Tiga dasawarsa yang lalu, globalisasi hanya dibicarakan sebagai
sebuah gelombang yang niscaya akan menerpa sistem-sistem besar di
Indonesia: ekonomi, budaya, politik, teknologi, serta berbagai kombinasi
di antara keempat sistem itu. Kini dinamika proses dan dampaknya adalah kenyataan konkrit yang sehari-hari ada di
depan mata: aktifitas produksi, distribusi dan konsumsi seni rupa
Indonesia telah berubah menjadi jaringan lintas negara yang rizomatik,
seolah tanpa pusat. Oleh karena berbagai eksesnya yang tak terduga,
dampak globalisasi harus selalu ditelaah dalam konteks yang spesifik,
melalui pengamatan yang rinci terhadap berbagai ranah, termasuk seni
rupa.
Pada era 1990-an, gejala globalisasi seni rupa mulai populer di
Indonesia melalui istilah ‘internasionalisasi’ dan/atau ‘regionalisasi’.
Gelombang perubahan pada masa itu tercermin langsung melalui
meningkatnya frekuensi berbagai kegiatan lintas negara yang melibatkan
Indonesia dan negara-negara lain di Asia dan Pasifik. Pada masa itu,
kartografi baru medan seni rupa secara praktis terbentuk oleh adanya dua
kekuatan baru (terutama Australia dan Jepang). Terselenggaranya pameran
besar periodik beskala biennale atau triennale yang didanai oleh institusi-institusi pemerintah atau museum di kedua
negara membuktikan hal itu. Seni rupa kontemporer Indonesia menjadi
bagian penting dalam era Asia-Pasifik 1990-an tersebut.
Pada 2000-an, didorong oleh pesatnya perkembangan seni rupa Cina
dalam jaringan pasar internasional, seni rupa Indonesia mengalami
perluasan melalui jaringan lintas negara yang melibatkan agen-agen
partikelir yang didominasi oleh aktifitas para penyalur seni dan galeri
komersial (non-pemerintah). Galeri-galeri Indonesia mulai terlibat
secara aktif di berbagai art fair internasional. Beberapa balai lelang
besar yang membuka cabang di Asia Tenggara berhasil memunculkan
klien-klien baru multinasional yang mendorong ‘nilai’ seni rupa
Indonesia secara signifikan.
Dalam kurun waktu dua dekade, internasionalisasi seni rupa
kontemporer Indonesia mengalami perubahan secara signifikan.
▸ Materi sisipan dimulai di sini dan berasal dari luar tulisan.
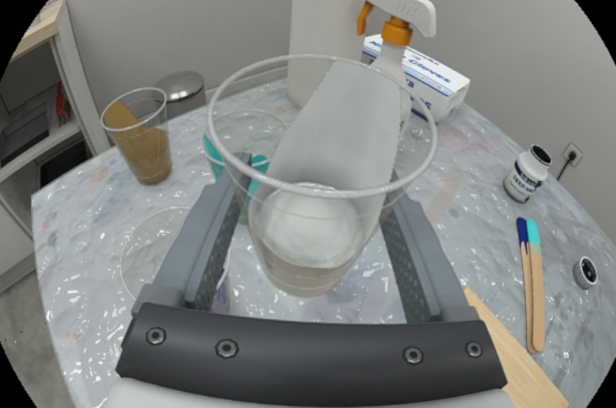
Pertanyaannya: Faktor estetik dan ekstra estetik apa yang mendorong perubahan-perubahan konstelasi seni rupa dalam dua dekade terakhir?
Bagaimana sebenarnya posisi seni rupa kontemporer Indonesia di arena
internasional? Bagaimana dampak globalisasi / internasionalisasi seni
rupa kontemporer Indonesia pada ranah lokal?